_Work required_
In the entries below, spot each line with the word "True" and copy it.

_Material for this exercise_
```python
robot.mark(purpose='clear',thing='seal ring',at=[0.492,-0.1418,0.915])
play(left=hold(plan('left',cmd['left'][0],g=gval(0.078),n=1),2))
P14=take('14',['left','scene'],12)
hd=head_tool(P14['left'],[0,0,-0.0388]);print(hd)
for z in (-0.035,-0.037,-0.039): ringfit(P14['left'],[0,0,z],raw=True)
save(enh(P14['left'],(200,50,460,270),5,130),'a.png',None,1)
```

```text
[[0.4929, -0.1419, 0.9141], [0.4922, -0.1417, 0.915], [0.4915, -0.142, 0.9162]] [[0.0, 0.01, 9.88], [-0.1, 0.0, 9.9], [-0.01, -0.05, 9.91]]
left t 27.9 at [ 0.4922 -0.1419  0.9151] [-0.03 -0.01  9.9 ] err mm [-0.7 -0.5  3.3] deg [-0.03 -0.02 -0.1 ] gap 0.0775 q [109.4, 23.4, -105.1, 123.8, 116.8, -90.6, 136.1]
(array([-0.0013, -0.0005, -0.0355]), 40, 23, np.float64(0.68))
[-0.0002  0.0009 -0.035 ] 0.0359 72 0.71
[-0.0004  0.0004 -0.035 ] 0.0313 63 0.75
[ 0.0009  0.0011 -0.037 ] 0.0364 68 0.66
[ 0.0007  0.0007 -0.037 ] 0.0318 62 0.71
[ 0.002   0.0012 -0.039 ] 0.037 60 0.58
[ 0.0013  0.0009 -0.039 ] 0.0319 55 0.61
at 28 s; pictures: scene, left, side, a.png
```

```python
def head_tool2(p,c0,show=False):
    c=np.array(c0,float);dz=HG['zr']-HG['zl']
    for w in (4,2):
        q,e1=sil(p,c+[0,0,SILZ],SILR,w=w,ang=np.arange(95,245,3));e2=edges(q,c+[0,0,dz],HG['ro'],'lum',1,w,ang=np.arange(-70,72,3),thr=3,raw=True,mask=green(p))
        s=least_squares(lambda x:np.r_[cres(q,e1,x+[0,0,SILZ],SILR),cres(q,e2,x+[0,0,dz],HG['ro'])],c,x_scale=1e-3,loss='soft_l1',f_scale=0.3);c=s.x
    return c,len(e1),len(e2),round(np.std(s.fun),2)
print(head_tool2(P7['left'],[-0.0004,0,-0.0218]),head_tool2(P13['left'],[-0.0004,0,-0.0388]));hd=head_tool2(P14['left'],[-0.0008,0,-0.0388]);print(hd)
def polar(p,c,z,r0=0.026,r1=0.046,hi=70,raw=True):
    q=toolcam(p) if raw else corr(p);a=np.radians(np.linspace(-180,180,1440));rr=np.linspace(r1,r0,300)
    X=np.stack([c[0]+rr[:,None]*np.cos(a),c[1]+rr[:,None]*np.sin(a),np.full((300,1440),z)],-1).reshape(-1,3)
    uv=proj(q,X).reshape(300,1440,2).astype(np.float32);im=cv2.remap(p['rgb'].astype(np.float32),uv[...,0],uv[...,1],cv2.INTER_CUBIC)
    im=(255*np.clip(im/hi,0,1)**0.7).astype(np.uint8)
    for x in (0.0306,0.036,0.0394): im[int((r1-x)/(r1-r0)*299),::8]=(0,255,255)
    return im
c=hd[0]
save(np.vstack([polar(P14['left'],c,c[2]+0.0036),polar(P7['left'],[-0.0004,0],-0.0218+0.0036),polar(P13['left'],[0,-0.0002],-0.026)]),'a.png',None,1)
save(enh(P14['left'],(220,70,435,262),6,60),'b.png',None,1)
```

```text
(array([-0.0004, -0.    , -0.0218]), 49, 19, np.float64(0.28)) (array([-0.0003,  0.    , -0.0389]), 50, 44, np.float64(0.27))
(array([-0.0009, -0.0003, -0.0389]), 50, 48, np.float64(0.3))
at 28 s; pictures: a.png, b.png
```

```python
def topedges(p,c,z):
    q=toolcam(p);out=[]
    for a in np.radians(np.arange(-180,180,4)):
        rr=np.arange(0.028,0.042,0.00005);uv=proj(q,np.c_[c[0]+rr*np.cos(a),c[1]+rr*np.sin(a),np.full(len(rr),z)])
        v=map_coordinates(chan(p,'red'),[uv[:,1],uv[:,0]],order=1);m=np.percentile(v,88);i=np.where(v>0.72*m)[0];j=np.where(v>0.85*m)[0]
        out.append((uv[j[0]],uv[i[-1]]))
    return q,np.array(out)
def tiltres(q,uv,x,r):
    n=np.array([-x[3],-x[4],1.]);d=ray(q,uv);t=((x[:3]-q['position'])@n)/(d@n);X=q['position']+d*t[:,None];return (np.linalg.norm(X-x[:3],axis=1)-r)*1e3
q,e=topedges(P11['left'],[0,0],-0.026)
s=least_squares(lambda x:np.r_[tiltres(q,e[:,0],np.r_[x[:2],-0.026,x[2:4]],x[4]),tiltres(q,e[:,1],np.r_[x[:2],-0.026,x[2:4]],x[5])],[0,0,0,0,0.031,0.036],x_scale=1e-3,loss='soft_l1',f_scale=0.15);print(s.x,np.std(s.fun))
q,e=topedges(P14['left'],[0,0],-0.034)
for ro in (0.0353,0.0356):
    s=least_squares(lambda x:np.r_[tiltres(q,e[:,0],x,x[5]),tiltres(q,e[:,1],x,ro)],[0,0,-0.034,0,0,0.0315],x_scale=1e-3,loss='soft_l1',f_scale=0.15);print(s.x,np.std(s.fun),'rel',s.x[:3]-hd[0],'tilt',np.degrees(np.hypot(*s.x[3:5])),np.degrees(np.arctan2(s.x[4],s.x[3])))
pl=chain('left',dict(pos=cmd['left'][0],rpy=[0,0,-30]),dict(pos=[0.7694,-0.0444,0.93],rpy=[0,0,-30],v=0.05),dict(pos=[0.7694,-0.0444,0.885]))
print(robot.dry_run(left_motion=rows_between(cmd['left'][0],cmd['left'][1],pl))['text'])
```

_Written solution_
for z in (-0.035,-0.037,-0.039): ringfit(P14['left'],[0,0,z],raw=True)
        q,e1=sil(p,c+[0,0,SILZ],SILR,w=w,ang=np.arange(95,245,3));e2=edges(q,c+[0,0,dz],HG['ro'],'lum',1,w,ang=np.arange(-70,72,3),thr=3,raw=True,mask=green(p))
def polar(p,c,z,r0=0.026,r1=0.046,hi=70,raw=True):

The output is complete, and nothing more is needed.